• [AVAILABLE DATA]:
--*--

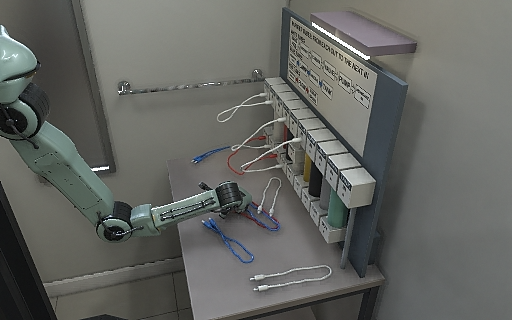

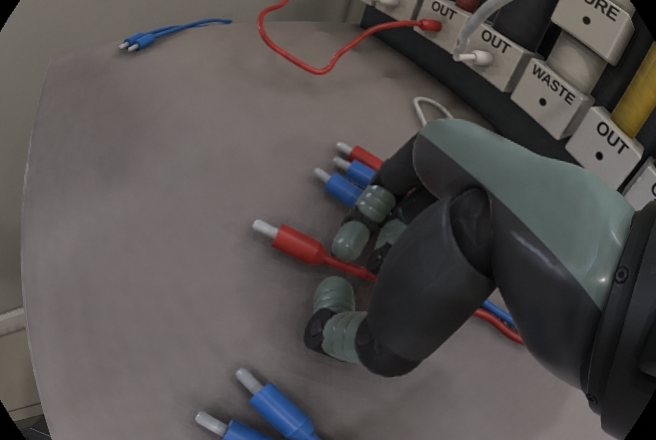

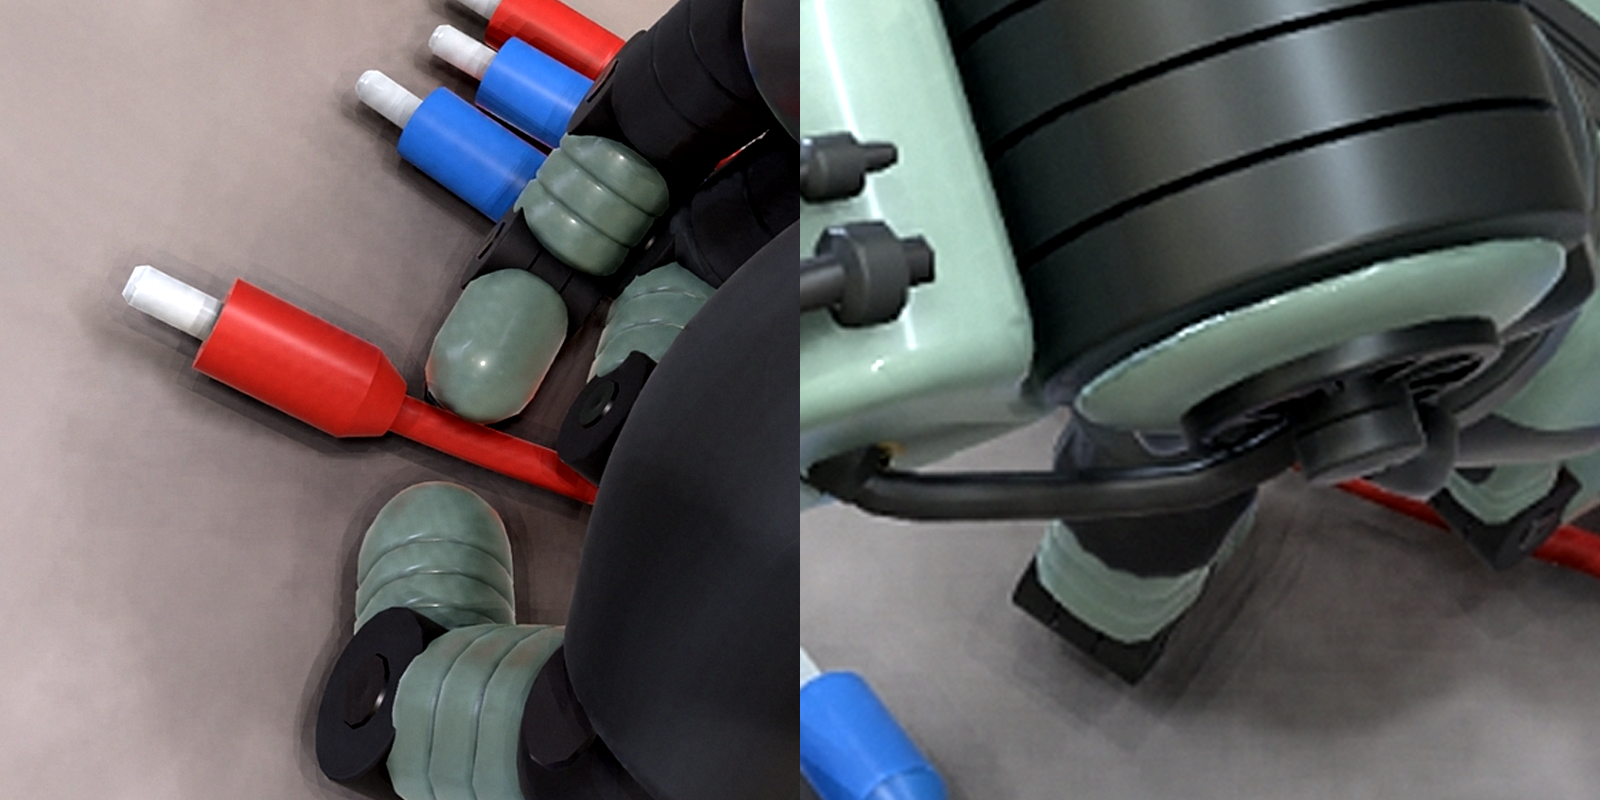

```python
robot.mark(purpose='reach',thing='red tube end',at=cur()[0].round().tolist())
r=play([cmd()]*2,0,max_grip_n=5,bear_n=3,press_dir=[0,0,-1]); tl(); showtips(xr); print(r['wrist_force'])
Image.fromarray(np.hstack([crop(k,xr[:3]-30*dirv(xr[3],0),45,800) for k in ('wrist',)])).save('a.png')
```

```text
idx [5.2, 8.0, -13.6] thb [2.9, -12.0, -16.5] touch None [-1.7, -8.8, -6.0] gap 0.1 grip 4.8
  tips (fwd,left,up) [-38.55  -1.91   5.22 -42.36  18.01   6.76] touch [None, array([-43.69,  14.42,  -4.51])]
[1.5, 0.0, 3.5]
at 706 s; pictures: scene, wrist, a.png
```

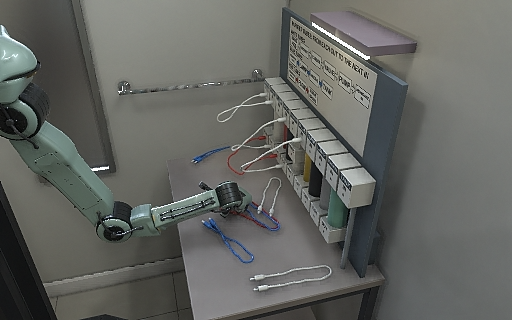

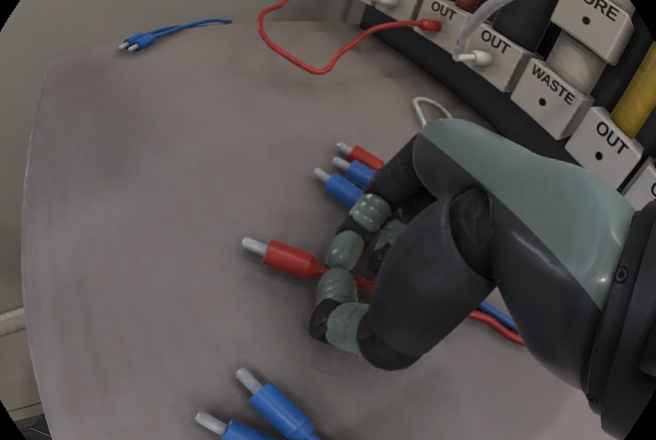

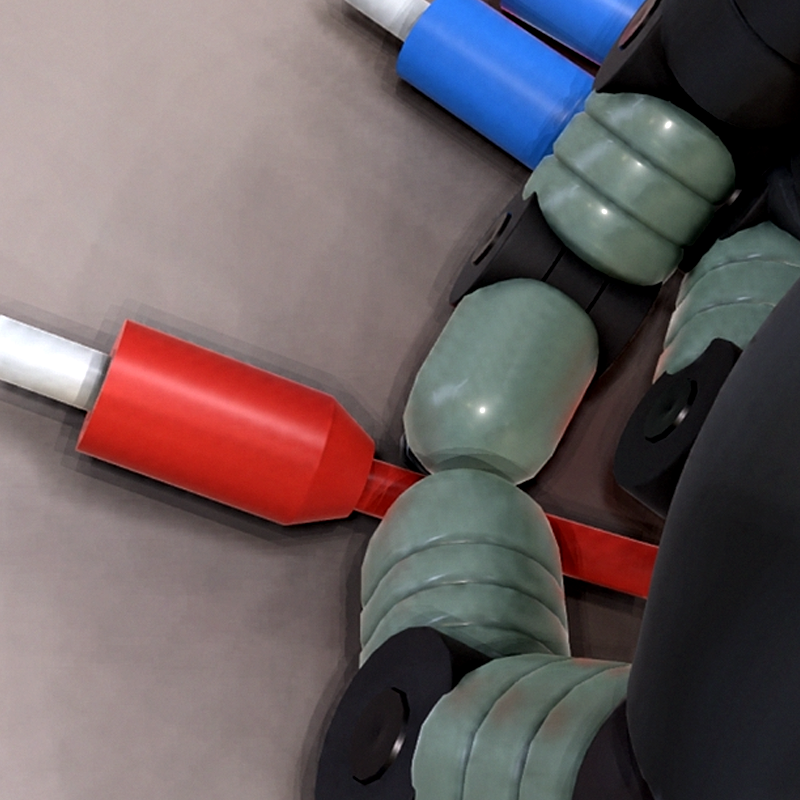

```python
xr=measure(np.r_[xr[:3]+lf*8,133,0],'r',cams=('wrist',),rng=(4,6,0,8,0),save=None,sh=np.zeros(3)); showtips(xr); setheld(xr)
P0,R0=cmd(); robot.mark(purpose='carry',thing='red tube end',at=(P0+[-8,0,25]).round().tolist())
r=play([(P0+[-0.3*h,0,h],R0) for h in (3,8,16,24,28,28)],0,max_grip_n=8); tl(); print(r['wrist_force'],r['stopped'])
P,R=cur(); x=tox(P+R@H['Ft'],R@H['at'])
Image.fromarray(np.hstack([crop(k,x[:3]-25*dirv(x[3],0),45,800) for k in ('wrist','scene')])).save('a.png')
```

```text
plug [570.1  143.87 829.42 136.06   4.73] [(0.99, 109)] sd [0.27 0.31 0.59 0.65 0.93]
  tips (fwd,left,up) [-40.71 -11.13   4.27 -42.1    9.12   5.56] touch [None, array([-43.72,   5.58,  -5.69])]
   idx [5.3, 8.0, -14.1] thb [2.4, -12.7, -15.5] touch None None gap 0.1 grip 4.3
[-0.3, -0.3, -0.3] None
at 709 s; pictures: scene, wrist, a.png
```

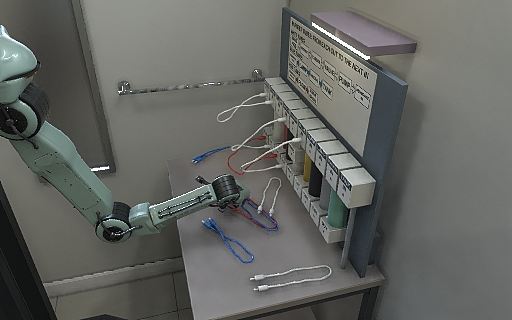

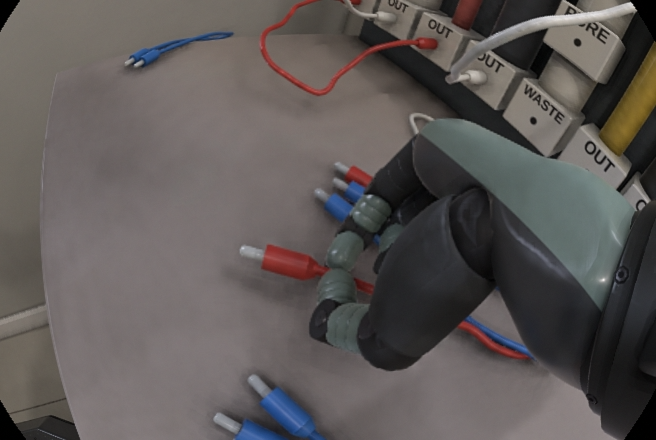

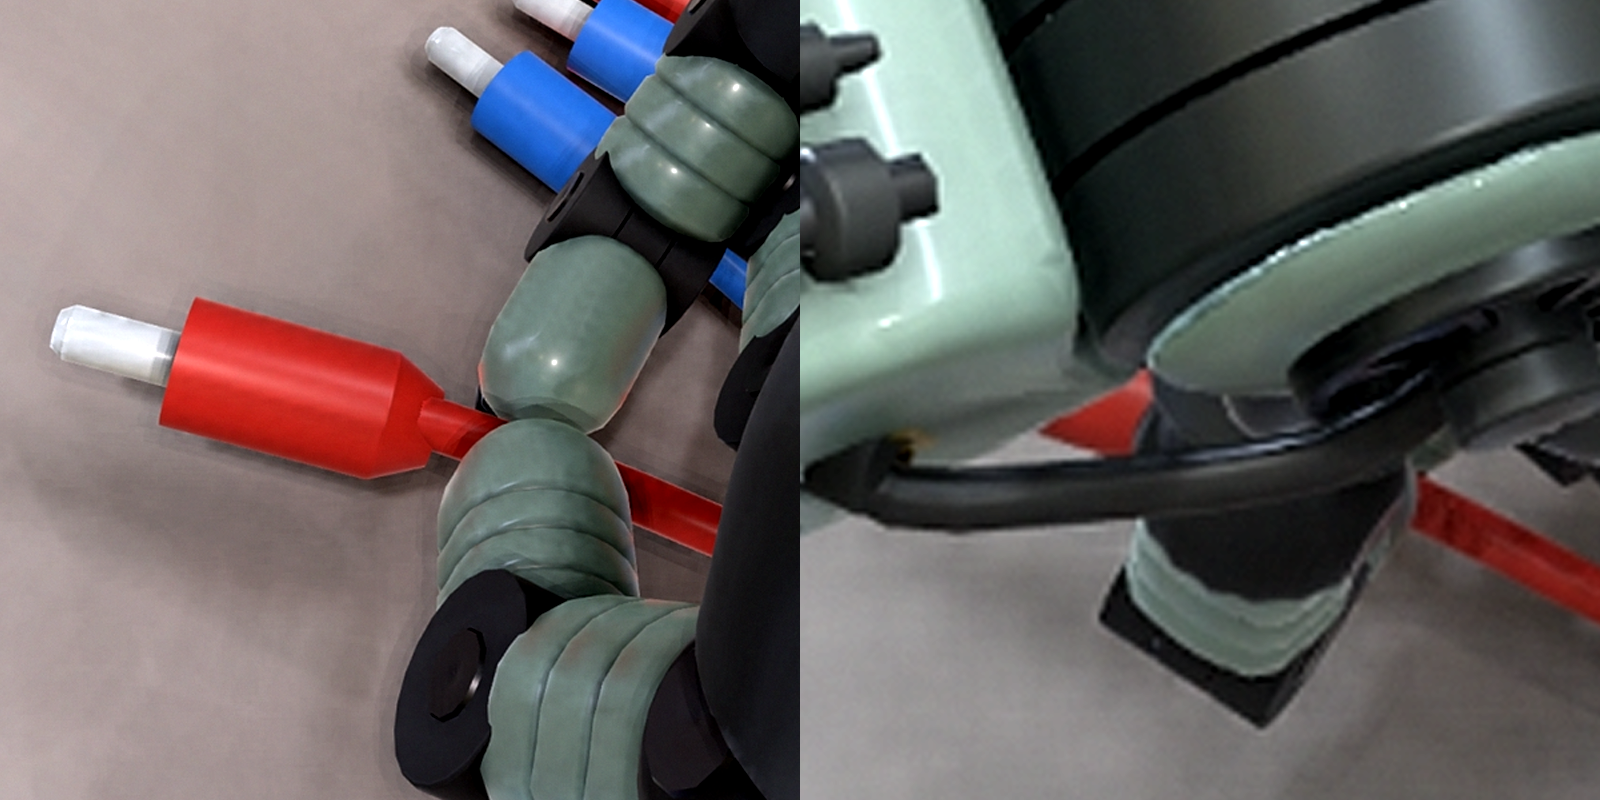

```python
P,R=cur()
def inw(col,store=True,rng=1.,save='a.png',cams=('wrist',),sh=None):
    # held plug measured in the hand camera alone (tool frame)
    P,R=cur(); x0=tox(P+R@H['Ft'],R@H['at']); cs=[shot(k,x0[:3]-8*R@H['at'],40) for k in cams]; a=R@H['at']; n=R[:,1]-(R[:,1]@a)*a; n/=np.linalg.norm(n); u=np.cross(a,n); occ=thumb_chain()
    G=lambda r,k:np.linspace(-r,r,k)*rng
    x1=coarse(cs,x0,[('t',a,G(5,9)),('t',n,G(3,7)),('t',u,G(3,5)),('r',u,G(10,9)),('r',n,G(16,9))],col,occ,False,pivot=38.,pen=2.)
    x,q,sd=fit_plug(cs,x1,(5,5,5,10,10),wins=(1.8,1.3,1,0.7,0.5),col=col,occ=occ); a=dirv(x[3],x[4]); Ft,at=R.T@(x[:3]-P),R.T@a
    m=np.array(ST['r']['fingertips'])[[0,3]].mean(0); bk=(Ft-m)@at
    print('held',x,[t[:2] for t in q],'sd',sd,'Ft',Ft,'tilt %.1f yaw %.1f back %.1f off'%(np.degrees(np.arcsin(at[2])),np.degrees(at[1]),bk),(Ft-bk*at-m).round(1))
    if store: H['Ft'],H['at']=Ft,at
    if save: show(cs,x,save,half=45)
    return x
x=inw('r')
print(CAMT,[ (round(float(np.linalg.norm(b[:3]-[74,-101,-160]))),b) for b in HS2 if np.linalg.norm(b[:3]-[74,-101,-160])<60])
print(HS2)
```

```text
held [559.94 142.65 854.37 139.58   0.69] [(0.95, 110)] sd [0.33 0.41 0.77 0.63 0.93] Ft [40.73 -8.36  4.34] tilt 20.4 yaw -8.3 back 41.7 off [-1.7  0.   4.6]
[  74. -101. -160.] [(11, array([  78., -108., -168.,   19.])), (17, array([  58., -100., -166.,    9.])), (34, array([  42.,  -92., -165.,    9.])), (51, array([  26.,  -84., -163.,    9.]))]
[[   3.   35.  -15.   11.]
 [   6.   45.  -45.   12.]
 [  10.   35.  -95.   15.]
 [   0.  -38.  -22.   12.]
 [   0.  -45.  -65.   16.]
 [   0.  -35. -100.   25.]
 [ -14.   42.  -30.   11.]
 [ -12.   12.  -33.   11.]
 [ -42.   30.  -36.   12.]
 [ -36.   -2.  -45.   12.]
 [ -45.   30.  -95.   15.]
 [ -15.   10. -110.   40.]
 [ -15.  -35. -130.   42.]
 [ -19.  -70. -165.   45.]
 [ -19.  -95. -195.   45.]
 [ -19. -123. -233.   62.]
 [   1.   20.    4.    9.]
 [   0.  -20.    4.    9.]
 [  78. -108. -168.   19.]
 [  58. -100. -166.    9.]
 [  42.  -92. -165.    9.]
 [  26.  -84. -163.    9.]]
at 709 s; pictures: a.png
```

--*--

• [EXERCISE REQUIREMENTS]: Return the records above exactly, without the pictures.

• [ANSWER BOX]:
```python
robot.mark(purpose='reach',thing='red tube end',at=cur()[0].round().tolist())
r=play([cmd()]*2,0,max_grip_n=5,bear_n=3,press_dir=[0,0,-1]); tl(); showtips(xr); print(r['wrist_force'])
Image.fromarray(np.hstack([crop(k,xr[:3]-30*dirv(xr[3],0),45,800) for k in ('wrist',)])).save('a.png')
```

```text
idx [5.2, 8.0, -13.6] thb [2.9, -12.0, -16.5] touch None [-1.7, -8.8, -6.0] gap 0.1 grip 4.8
  tips (fwd,left,up) [-38.55  -1.91   5.22 -42.36  18.01   6.76] touch [None, array([-43.69,  14.42,  -4.51])]
[1.5, 0.0, 3.5]
at 706 s; pictures: scene, wrist, a.png
```




```python
xr=measure(np.r_[xr[:3]+lf*8,133,0],'r',cams=('wrist',),rng=(4,6,0,8,0),save=None,sh=np.zeros(3)); showtips(xr); setheld(xr)
P0,R0=cmd(); robot.mark(purpose='carry',thing='red tube end',at=(P0+[-8,0,25]).round().tolist())
r=play([(P0+[-0.3*h,0,h],R0) for h in (3,8,16,24,28,28)],0,max_grip_n=8); tl(); print(r['wrist_force'],r['stopped'])
P,R=cur(); x=tox(P+R@H['Ft'],R@H['at'])
Image.fromarray(np.hstack([crop(k,x[:3]-25*dirv(x[3],0),45,800) for k in ('wrist','scene')])).save('a.png')
```

```text
plug [570.1  143.87 829.42 136.06   4.73] [(0.99, 109)] sd [0.27 0.31 0.59 0.65 0.93]
  tips (fwd,left,up) [-40.71 -11.13   4.27 -42.1    9.12   5.56] touch [None, array([-43.72,   5.58,  -5.69])]
   idx [5.3, 8.0, -14.1] thb [2.4, -12.7, -15.5] touch None None gap 0.1 grip 4.3
[-0.3, -0.3, -0.3] None
at 709 s; pictures: scene, wrist, a.png
```




```python
P,R=cur()
def inw(col,store=True,rng=1.,save='a.png',cams=('wrist',),sh=None):
    # held plug measured in the hand camera alone (tool frame)
    P,R=cur(); x0=tox(P+R@H['Ft'],R@H['at']); cs=[shot(k,x0[:3]-8*R@H['at'],40) for k in cams]; a=R@H['at']; n=R[:,1]-(R[:,1]@a)*a; n/=np.linalg.norm(n); u=np.cross(a,n); occ=thumb_chain()
    G=lambda r,k:np.linspace(-r,r,k)*rng
    x1=coarse(cs,x0,[('t',a,G(5,9)),('t',n,G(3,7)),('t',u,G(3,5)),('r',u,G(10,9)),('r',n,G(16,9))],col,occ,False,pivot=38.,pen=2.)
    x,q,sd=fit_plug(cs,x1,(5,5,5,10,10),wins=(1.8,1.3,1,0.7,0.5),col=col,occ=occ); a=dirv(x[3],x[4]); Ft,at=R.T@(x[:3]-P),R.T@a
    m=np.array(ST['r']['fingertips'])[[0,3]].mean(0); bk=(Ft-m)@at
    print('held',x,[t[:2] for t in q],'sd',sd,'Ft',Ft,'tilt %.1f yaw %.1f back %.1f off'%(np.degrees(np.arcsin(at[2])),np.degrees(at[1]),bk),(Ft-bk*at-m).round(1))
    if store: H['Ft'],H['at']=Ft,at
    if save: show(cs,x,save,half=45)
    return x
x=inw('r')
print(CAMT,[ (round(float(np.linalg.norm(b[:3]-[74,-101,-160]))),b) for b in HS2 if np.linalg.norm(b[:3]-[74,-101,-160])<60])
print(HS2)
```

```text
held [559.94 142.65 854.37 139.58   0.69] [(0.95, 110)] sd [0.33 0.41 0.77 0.63 0.93] Ft [40.73 -8.36  4.34] tilt 20.4 yaw -8.3 back 41.7 off [-1.7  0.   4.6]
[  74. -101. -160.] [(11, array([  78., -108., -168.,   19.])), (17, array([  58., -100., -166.,    9.])), (34, array([  42.,  -92., -165.,    9.])), (51, array([  26.,  -84., -163.,    9.]))]
[[   3.   35.  -15.   11.]
 [   6.   45.  -45.   12.]
 [  10.   35.  -95.   15.]
 [   0.  -38.  -22.   12.]
 [   0.  -45.  -65.   16.]
 [   0.  -35. -100.   25.]
 [ -14.   42.  -30.   11.]
 [ -12.   12.  -33.   11.]
 [ -42.   30.  -36.   12.]
 [ -36.   -2.  -45.   12.]
 [ -45.   30.  -95.   15.]
 [ -15.   10. -110.   40.]
 [ -15.  -35. -130.   42.]
 [ -19.  -70. -165.   45.]
 [ -19.  -95. -195.   45.]
 [ -19. -123. -233.   62.]
 [   1.   20.    4.    9.]
 [   0.  -20.    4.    9.]
 [  78. -108. -168.   19.]
 [  58. -100. -166.    9.]
 [  42.  -92. -165.    9.]
 [  26.  -84. -163.    9.]]
at 709 s; pictures: a.png
```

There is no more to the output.